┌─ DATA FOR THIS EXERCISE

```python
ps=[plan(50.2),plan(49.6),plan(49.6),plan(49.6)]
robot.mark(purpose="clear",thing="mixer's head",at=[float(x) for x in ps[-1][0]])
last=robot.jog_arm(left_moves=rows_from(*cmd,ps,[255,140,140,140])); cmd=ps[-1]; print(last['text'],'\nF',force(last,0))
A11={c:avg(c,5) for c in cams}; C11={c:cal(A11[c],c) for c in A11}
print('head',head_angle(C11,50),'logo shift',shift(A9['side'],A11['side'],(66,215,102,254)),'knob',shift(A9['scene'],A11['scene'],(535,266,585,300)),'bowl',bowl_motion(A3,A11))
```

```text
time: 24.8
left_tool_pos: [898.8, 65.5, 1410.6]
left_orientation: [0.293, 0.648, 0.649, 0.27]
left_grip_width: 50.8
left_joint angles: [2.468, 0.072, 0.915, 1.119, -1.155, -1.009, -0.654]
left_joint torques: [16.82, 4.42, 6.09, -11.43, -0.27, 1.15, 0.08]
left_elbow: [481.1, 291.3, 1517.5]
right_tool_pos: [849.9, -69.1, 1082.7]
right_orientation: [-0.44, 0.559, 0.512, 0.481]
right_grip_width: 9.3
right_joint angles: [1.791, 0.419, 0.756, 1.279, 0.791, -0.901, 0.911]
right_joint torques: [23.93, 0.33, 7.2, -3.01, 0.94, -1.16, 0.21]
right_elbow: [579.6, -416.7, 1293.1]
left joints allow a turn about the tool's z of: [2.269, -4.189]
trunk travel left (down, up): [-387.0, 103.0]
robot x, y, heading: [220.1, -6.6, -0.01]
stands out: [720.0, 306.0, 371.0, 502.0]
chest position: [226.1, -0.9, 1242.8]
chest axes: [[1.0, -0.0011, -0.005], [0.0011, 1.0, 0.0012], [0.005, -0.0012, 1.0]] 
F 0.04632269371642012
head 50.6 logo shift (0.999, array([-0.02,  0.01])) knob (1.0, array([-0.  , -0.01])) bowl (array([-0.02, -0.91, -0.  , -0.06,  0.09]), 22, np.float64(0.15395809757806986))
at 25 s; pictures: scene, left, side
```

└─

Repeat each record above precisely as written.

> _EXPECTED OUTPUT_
```python
ps=[plan(50.2),plan(49.6),plan(49.6),plan(49.6)]
robot.mark(purpose="clear",thing="mixer's head",at=[float(x) for x in ps[-1][0]])
last=robot.jog_arm(left_moves=rows_from(*cmd,ps,[255,140,140,140])); cmd=ps[-1]; print(last['text'],'\nF',force(last,0))
A11={c:avg(c,5) for c in cams}; C11={c:cal(A11[c],c) for c in A11}
print('head',head_angle(C11,50),'logo shift',shift(A9['side'],A11['side'],(66,215,102,254)),'knob',shift(A9['scene'],A11['scene'],(535,266,585,300)),'bowl',bowl_motion(A3,A11))
```

```text
time: 24.8
left_tool_pos: [898.8, 65.5, 1410.6]
left_orientation: [0.293, 0.648, 0.649, 0.27]
left_grip_width: 50.8
left_joint angles: [2.468, 0.072, 0.915, 1.119, -1.155, -1.009, -0.654]
left_joint torques: [16.82, 4.42, 6.09, -11.43, -0.27, 1.15, 0.08]
left_elbow: [481.1, 291.3, 1517.5]
right_tool_pos: [849.9, -69.1, 1082.7]
right_orientation: [-0.44, 0.559, 0.512, 0.481]
right_grip_width: 9.3
right_joint angles: [1.791, 0.419, 0.756, 1.279, 0.791, -0.901, 0.911]
right_joint torques: [23.93, 0.33, 7.2, -3.01, 0.94, -1.16, 0.21]
right_elbow: [579.6, -416.7, 1293.1]
left joints allow a turn about the tool's z of: [2.269, -4.189]
trunk travel left (down, up): [-387.0, 103.0]
robot x, y, heading: [220.1, -6.6, -0.01]
stands out: [720.0, 306.0, 371.0, 502.0]
chest position: [226.1, -0.9, 1242.8]
chest axes: [[1.0, -0.0011, -0.005], [0.0011, 1.0, 0.0012], [0.005, -0.0012, 1.0]] 
F 0.04632269371642012
head 50.6 logo shift (0.999, array([-0.02,  0.01])) knob (1.0, array([-0.  , -0.01])) bowl (array([-0.02, -0.91, -0.  , -0.06,  0.09]), 22, np.float64(0.15395809757806986))
at 25 s; pictures: scene, left, side
```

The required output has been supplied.